ダイキ: さやかさん、今の状態で、ジムに行ったり資格の勉強したりすると、どうなると思います?
さやか: どうなる…?
ダイキ: 心がすでに警戒モードで、エネルギーをたくさん使っている状態。そこに、さらに体を動かしたり、頭を使ったりする。
さやか: ...もっと疲れる。
ダイキ: そうなんです。その時は「頑張った」って思えるかもしれない。でも、後から疲れが来る。
さやかさんは黙って、自分の手を見つめていた。
さやか: でも…休んでばっかりいたら、体力落ちちゃうじゃないですか。それに、何もしてない自分が…情けなくて。
そう言った瞬間、さやかさんの目に涙が浮かんだ。
ダイキ: 何もしてない自分が、情けない。
さやか: ...はい。周りはみんな働いてるのに、私だけ。時間を無駄にしてるって…
ダイキ: さやかさん、一つ聞いてもいいですか。普段、運動もしないで1年過ごしたとしますよね。そうしたら、「運動不足ですね」って笑って済ませませんか?
さやか: ...え?
ダイキ: でも、休職中に1ヶ月しっかり休みましょうって言われると、「体力が落ちちゃう」って心配になる。なぜでしょうね。
さやかさんは答えられなかった。
ダイキ: それは…心が疲れている時の、考え方の偏りなんです。本当は、1ヶ月休んでも体力はそこまで落ちない。でも、不安だから、そう思えてしまう。

充電の話

ダイキ: スマホのバッテリーって、充電する時、どうしますか?
さやか: えっ…充電器に繋ぎます。
ダイキ: その時、スマホ使いながら充電しますか?
さやか: ...いや、使わない方が早く充電できますよね。
ダイキ: そうなんです。今のさやかさんは、充電しながら、同時にスマホを使っちゃってる状態かもしれない。
さやかさんははっとした表情になった。
さやか: 充電と同時に、放電もしてる…
ダイキ: はい。エネルギーの回復って、補給から支出を引いた分なんです。いくら休んでても、同時にエネルギーを使ってたら、回復しない。
さやか: じゃあ、私…ずっと回復してなかったんだ。
さやかさんは深く息を吐いた。
ダイキ: 「休んでばかりいられない」って思う気持ち、よく分かります。でも、今は充電だけをする時期なのかもしれない。
さやか: ...充電だけ。

小さな一歩

少し沈黙があった。さやかさんは涙を拭いて、ゆっくりと顔を上げた。
さやか: じゃあ、私…どうしたらいいんでしょう。
ダイキ: まず、刺激を減らすことから始めてみませんか?
さやか: 刺激を減らす…?
ダイキ: はい。転職サイトとか、セミナーとか、ニュースとか。
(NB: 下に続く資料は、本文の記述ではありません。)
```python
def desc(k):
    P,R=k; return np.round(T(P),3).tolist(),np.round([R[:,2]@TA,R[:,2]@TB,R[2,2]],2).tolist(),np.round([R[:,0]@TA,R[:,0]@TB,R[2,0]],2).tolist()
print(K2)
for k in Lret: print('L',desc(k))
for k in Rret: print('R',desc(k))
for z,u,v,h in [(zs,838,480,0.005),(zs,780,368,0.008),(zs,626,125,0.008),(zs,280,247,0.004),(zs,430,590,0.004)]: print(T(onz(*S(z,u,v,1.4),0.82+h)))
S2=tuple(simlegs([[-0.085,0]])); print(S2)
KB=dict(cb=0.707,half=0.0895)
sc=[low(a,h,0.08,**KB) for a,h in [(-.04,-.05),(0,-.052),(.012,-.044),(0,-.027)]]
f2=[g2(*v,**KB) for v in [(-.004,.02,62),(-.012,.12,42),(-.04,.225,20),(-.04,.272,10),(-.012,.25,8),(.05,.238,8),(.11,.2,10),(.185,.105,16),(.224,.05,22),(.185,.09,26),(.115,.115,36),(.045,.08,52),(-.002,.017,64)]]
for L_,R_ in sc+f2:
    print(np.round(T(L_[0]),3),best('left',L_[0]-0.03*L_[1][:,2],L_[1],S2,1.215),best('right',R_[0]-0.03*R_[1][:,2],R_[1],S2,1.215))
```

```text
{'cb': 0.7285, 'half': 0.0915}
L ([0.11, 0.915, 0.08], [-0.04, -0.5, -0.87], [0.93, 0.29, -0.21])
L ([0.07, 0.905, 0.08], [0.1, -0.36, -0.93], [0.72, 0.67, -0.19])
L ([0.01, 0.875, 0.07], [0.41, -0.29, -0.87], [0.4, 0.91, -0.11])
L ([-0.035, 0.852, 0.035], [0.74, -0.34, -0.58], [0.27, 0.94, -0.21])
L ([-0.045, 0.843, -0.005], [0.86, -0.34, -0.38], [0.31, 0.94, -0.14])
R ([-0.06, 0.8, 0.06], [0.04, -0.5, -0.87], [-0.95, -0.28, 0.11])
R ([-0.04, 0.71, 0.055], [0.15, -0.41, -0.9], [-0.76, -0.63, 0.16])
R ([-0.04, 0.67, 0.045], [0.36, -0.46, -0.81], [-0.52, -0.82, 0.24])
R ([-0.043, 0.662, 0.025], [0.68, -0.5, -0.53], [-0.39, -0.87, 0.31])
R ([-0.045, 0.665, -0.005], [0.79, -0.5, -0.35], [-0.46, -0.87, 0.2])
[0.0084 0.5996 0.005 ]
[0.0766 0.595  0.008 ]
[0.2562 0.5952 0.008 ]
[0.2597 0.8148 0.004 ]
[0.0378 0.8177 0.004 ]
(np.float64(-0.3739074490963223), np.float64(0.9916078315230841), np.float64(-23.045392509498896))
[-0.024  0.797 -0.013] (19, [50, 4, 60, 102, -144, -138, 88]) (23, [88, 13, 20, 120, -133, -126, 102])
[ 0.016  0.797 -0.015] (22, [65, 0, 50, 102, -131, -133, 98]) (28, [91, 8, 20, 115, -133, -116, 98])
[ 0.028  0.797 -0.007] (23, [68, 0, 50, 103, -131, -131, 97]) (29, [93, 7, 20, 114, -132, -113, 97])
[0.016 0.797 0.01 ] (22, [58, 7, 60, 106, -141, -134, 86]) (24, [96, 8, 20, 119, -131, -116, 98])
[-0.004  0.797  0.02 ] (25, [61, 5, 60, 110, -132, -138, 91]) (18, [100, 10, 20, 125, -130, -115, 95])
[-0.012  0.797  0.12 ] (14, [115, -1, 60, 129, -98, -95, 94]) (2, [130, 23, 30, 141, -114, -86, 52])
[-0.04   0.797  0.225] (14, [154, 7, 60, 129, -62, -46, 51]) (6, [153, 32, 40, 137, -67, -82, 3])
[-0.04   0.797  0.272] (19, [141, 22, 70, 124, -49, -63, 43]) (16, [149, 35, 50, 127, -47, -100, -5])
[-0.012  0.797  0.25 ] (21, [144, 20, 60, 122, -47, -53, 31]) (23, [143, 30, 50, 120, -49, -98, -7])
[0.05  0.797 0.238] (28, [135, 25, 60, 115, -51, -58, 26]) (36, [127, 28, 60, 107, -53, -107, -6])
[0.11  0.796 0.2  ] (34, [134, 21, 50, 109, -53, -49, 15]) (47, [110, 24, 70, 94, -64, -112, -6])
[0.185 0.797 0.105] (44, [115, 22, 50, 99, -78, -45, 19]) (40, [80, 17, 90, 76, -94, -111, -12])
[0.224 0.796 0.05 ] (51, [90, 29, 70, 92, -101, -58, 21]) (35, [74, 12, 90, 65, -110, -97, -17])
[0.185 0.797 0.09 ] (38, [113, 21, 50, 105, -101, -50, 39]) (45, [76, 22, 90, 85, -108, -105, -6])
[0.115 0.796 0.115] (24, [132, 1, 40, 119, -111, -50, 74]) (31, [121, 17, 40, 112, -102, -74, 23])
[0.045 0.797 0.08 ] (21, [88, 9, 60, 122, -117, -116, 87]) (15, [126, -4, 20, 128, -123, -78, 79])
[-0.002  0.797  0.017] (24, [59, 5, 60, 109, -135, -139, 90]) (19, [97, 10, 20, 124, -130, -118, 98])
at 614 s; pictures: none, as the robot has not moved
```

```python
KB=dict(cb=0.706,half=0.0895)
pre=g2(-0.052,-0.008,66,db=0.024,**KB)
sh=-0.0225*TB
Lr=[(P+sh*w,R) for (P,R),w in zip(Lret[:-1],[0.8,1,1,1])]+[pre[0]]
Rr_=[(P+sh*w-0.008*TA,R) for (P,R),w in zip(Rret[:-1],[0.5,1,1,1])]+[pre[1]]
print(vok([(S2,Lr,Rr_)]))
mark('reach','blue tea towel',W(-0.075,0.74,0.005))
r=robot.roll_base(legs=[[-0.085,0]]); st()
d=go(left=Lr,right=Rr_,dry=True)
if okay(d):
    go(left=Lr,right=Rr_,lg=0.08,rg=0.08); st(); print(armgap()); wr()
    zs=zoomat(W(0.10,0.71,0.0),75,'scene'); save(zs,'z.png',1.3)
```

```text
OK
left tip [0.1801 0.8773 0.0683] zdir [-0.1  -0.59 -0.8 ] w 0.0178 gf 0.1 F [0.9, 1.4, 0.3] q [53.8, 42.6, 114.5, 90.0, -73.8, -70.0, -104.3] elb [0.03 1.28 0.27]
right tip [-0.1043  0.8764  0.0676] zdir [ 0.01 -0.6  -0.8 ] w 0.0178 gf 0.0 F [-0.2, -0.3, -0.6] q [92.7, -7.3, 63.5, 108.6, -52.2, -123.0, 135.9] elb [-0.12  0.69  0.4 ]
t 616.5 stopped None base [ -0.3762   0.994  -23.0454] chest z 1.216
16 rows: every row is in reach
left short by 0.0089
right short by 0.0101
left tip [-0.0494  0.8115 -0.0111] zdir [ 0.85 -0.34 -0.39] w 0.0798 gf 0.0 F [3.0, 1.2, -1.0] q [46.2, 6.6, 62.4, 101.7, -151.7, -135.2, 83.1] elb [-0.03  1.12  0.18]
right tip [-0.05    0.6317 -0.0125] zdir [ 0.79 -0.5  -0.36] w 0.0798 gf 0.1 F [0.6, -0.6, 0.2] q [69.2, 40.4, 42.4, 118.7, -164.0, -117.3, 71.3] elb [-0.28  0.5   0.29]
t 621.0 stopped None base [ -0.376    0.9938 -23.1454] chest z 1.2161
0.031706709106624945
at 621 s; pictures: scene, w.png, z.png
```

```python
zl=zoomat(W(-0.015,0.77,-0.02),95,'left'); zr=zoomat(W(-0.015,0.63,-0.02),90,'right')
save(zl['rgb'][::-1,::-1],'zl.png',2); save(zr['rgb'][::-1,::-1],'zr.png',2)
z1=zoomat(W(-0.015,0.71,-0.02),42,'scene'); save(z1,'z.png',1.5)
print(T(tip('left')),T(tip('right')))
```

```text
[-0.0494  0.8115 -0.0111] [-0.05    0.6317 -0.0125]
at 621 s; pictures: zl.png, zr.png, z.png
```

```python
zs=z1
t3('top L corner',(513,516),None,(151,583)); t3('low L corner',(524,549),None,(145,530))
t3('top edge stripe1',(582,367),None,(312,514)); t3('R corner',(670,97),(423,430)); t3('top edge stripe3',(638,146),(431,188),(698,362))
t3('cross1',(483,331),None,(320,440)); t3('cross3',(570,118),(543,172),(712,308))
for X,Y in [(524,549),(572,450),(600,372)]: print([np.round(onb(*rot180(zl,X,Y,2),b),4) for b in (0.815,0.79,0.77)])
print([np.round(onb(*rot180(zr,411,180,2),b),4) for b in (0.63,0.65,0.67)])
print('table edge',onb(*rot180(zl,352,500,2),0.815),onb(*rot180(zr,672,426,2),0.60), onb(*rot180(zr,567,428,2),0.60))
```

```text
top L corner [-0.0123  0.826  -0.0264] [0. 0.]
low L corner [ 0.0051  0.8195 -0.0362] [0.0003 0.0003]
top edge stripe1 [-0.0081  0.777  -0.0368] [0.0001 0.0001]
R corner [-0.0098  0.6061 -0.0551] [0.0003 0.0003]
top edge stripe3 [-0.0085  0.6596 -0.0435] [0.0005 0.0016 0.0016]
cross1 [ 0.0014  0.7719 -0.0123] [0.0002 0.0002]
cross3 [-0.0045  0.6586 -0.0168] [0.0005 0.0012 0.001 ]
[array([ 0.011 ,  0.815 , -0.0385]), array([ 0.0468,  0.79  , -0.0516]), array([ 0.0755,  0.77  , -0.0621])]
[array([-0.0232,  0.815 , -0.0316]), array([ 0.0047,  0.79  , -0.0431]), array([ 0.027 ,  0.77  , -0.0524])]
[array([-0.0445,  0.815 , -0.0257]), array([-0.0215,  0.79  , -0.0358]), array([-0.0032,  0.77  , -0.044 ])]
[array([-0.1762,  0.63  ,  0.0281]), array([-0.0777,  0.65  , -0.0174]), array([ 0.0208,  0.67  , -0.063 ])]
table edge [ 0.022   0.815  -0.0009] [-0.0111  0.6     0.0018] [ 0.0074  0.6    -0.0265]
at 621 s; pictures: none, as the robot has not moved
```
そういうのを一旦、見ないようにする。ジムも、今は少しお休みする。
さやか: えっ…でも、それって…何もしないってことですよね。
さやかさんの声に不安が滲んだ。
ダイキ: 「何もしない」じゃなくて、「エネルギーを使わない」。体の力を抜いて、ゆっくり呼吸する。それだけでいい。
さやか: ...それだけ、ですか。
ダイキ: それだけ。最初は難しいかもしれません。でも、少しずつ、試してみる。
さやかさんは少し考えてから、小さく頷いた。
さやか: やってみます。...怖いけど。
ダイキ: 怖いですよね。でも、さやかさんの体は、本当は休みたがってる。それを信じて、少しだけ、許可を出してあげませんか?
さやか: ...はい。
部屋に柔らかい沈黙が流れた。
さやかさんは、窓の外をぼんやりと見ていた。その表情は、少しだけ、穏やかになっていた。